SAS Mocked For Recommending 60% Proprietary Software, 40% Open Source

This week SAS wrote that open source technology "has its own, often unexpected costs," recommending organizations maintain a balance of 60% proprietary software to 40% open software. An anonymous reader quotes InfoWorld: How they arrived at this bizarre conclusion is hard to fathom, except that SAS sells more than $1 billion worth of proprietary software every year and presumably would like to continue, despite a clear trend toward open-source-powered analytics... In a Burtch Works survey of over 1,100 quant pros, 61.3% prefer open source R or Python to SAS, and only 38.6% opting for SAS, with that percentage growing for open source options every year. Worse for SAS, a variety of open source data infrastructure and analytics tools threaten to encroach on its bastions in data management, business intelligence, and analytics... Nearly all innovation in data infrastructure is happening in open source, not proprietary software.
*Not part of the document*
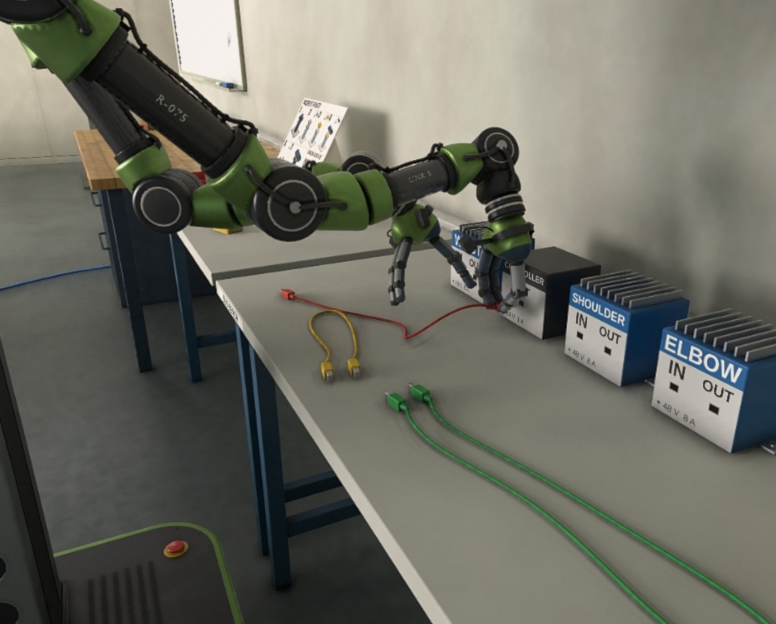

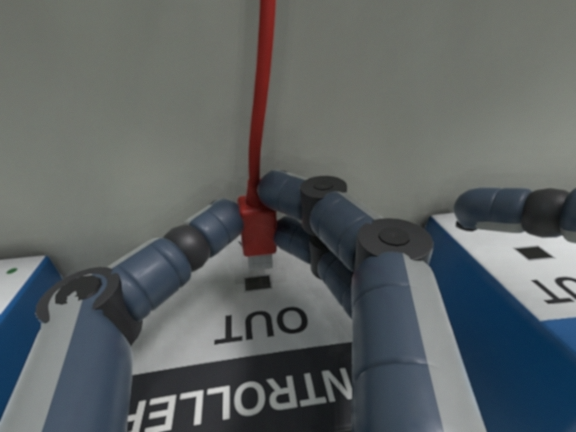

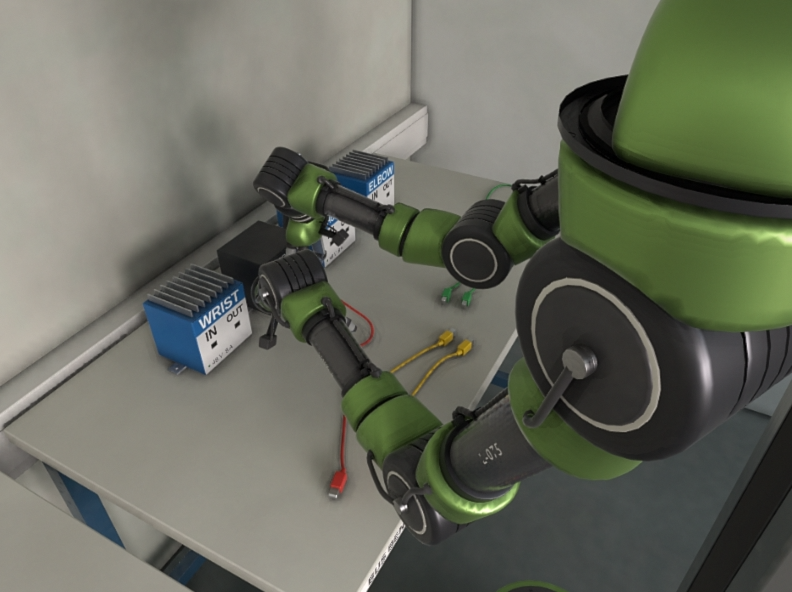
That's a tide SAS can try to fight with white papers, but it would do better to join by embracing open source in its product suite. "In the paper, SAS correctly argues that open source versus proprietary software is not an either/or decision..." writes InfoWorld, but they note that the report also "put the percentage of open source adopters at a mere 25%, which is pathetically wrong." The article suggests a hope that the report "is the product of a rogue field marketing team, and not the company's official position." Adobe's vice president of mobile commented on Twitter, "I just wonder who in their marketing dept thought this was a good idea."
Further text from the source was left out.